Head of the Norwegian Student Organization (NSO) Oline Sæther also reacts to SiO's hotel agreement:

— It's a completely wild price to pay to live. In any case, it had ruined my student finances.

Sæther also blames the student grant (studiestøtte - student loans and grants from Lånekassen, translator’s note) that is far below what many students need to have secure access to a safe and affordable place to live.

Responds: Oline Sæther, head of the Norwegian Student Organisation, thinks the price of the hotel deal is wild.

She refers to NSO's own student housing survey, which shows that 15,000 students are being robbed from a safe and affordable place to live. NSO aims for 20 % of students to be offered student accommodation, but the figure is currently only 15 % nationally, and around 12 % in Oslo.

She says that most students have to turn to the private rental market, where the prices have risen drastically.

— For me, this offer illustrates how critical the situation is, says Sæther.

SiO is concerned about the situation

Johannessen emphasizes that SiO is concerned about the housing situation. "Rental prices in Oslo are historically high, and there are fewer rental properties available," she explains and believes that the reasons for the housing queue are complex.

She points to the availability and price of good plots of land in Oslo, in addition to costs related to the building processes and price increases in the society. She further explains that SiO is "dependent on grants from the authorities to be able to provide more housing at a price the students can pay."

The increased cost frame in the housing market in turn requires increased subsidies for SiO, and the lack of this leads to more expensive rent for the students, claims Johannesen.

Marthe Wedwik Larssen is one of the lucky ones, and on Wednesday she moves out of Smarthotel and into a student dormitory in Kringsjå. Nevertheless, she is critical, since she applied for student housing almost a year ago.

— It should not be necessary to apply almost a year in advance to get housing for the start of studies, she notes.

Housing researcher is in despair

Housing researcher Erling Røed Larsen reacts strongly to SiO's crisis measures. — It's like putting a Band-Aid on a wound where blood is still flowing out. He believes the long queue for student housing is a political scandal.
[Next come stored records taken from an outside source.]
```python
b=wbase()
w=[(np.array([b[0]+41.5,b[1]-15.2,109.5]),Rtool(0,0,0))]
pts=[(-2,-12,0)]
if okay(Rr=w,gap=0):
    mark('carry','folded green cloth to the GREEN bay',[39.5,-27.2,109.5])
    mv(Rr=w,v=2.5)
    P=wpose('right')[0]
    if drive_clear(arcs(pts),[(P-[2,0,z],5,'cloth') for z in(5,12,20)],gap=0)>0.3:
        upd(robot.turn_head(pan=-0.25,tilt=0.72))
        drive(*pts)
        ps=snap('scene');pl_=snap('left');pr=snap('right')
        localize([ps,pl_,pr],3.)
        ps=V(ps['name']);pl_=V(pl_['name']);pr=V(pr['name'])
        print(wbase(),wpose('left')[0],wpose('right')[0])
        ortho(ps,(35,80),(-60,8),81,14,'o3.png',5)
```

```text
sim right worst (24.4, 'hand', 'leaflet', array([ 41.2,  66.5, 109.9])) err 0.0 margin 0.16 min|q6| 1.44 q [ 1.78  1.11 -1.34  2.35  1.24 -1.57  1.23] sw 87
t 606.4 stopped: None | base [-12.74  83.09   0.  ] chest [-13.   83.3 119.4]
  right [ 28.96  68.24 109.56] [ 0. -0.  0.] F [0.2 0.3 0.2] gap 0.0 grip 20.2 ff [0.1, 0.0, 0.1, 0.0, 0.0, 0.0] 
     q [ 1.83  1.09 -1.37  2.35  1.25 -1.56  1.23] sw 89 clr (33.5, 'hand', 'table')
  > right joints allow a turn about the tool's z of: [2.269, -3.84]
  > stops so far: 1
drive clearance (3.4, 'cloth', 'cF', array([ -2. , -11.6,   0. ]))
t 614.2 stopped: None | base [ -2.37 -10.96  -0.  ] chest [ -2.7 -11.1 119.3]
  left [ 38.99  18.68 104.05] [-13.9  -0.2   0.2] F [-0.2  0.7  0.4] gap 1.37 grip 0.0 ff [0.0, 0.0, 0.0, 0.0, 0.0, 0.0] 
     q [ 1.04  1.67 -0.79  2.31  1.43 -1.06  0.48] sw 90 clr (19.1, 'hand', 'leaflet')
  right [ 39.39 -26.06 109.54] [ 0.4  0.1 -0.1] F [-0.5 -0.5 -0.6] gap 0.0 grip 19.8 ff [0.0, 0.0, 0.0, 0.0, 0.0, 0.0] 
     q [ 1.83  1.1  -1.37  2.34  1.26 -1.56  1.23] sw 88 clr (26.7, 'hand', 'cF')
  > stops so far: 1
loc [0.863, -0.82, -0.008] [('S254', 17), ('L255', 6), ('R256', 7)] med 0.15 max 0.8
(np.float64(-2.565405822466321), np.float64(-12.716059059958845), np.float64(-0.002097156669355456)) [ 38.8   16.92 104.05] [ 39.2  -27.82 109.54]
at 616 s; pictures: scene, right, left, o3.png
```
Røed Larsen is a social economist and the head of the National Center for Housing Market Research at OsloMet. He says that housing researchers have been anticipating the housing crisis for a long time. The solution is to build more, but there is a lack of political will, believes Røed Larsen.
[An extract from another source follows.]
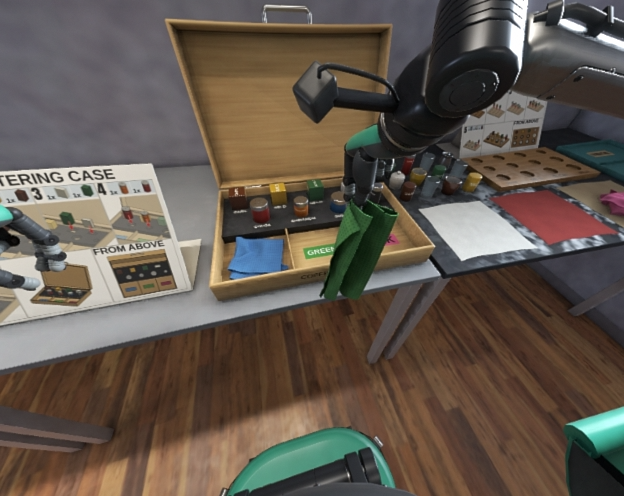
He states that there is not a housing crisis in the whole of Norway, only in Oslo. The city has a deep structural problem – there are simply too few homes, he believes.

— The reason why is that there are a lot of people who want to live in Oslo, says Røed Larsen.

He believes that the desired policy of spreading the population more evenly in the country keeps decision-makers away from building more in Oslo.

— Attempting to politically manage the population's preferences is difficult. It has big consequences, costs a lot, and is only partially successful.

Fear of development

Røed Larsen fears the housing crisis will turn Oslo into a city where only rich middle-aged people can afford to live. He therefore believes that the politicians must change the so-called "apartment norm" which prohibits the construction of new units of less than 35 square metres. This is because the norm goes beyond the supply of apartments that commuters and students can afford.

— The norm is a beautiful thought in the first place, but it does not consider those who live here and now, he says.

Back in the hotel room, student Larssen is getting ready to move to a more permanent residence. Her parents are coming from Hamar with the rest of the moving load that she did not take with her to the hotel.

— I haven't been able to have any kind of control. I understand that I am lucky, but it is sad that everything takes so long. She sympathises with students who are still on the waiting list:

— It's hard to be in a situation where you don't know if you'll get a place to live in.